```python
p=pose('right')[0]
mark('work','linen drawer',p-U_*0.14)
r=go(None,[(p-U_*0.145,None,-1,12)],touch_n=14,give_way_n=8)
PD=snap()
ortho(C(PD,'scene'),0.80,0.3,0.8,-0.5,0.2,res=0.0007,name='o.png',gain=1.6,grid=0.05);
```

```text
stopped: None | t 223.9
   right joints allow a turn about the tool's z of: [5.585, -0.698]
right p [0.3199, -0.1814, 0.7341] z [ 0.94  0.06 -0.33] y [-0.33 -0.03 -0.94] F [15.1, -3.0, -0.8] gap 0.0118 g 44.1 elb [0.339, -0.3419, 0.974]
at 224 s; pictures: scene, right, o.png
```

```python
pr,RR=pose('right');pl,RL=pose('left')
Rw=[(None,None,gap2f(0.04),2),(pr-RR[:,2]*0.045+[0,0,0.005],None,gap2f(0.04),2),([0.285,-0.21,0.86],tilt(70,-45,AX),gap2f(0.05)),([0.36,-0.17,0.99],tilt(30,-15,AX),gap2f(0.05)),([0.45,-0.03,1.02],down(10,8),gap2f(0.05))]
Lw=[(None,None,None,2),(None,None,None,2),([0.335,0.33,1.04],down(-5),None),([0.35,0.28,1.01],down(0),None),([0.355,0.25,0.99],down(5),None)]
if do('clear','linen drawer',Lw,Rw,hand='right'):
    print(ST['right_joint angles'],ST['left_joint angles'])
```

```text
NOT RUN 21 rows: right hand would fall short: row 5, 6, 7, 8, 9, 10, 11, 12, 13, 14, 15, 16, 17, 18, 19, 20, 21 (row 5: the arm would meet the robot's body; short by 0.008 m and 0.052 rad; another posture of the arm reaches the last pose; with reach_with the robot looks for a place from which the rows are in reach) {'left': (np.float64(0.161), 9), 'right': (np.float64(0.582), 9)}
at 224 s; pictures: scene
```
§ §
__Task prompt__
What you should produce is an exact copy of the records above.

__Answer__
```python
p=pose('right')[0]
mark('work','linen drawer',p-U_*0.14)
r=go(None,[(p-U_*0.145,None,-1,12)],touch_n=14,give_way_n=8)
PD=snap()
ortho(C(PD,'scene'),0.80,0.3,0.8,-0.5,0.2,res=0.0007,name='o.png',gain=1.6,grid=0.05);
```

```text
stopped: None | t 223.9
   right joints allow a turn about the tool's z of: [5.585, -0.698]
right p [0.3199, -0.1814, 0.7341] z [ 0.94  0.06 -0.33] y [-0.33 -0.03 -0.94] F [15.1, -3.0, -0.8] gap 0.0118 g 44.1 elb [0.339, -0.3419, 0.974]
at 224 s; pictures: scene, right, o.png
```

```python
pr,RR=pose('right');pl,RL=pose('left')
Rw=[(None,None,gap2f(0.04),2),(pr-RR[:,2]*0.045+[0,0,0.005],None,gap2f(0.04),2),([0.285,-0.21,0.86],tilt(70,-45,AX),gap2f(0.05)),([0.36,-0.17,0.99],tilt(30,-15,AX),gap2f(0.05)),([0.45,-0.03,1.02],down(10,8),gap2f(0.05))]
Lw=[(None,None,None,2),(None,None,None,2),([0.335,0.33,1.04],down(-5),None),([0.35,0.28,1.01],down(0),None),([0.355,0.25,0.99],down(5),None)]
if do('clear','linen drawer',Lw,Rw,hand='right'):
    print(ST['right_joint angles'],ST['left_joint angles'])
```

```text
NOT RUN 21 rows: right hand would fall short: row 5, 6, 7, 8, 9, 10, 11, 12, 13, 14, 15, 16, 17, 18, 19, 20, 21 (row 5: the arm would meet the robot's body; short by 0.008 m and 0.052 rad; another posture of the arm reaches the last pose; with reach_with the robot looks for a place from which the rows are in reach) {'left': (np.float64(0.161), 9), 'right': (np.float64(0.582), 9)}
at 224 s; pictures: scene
```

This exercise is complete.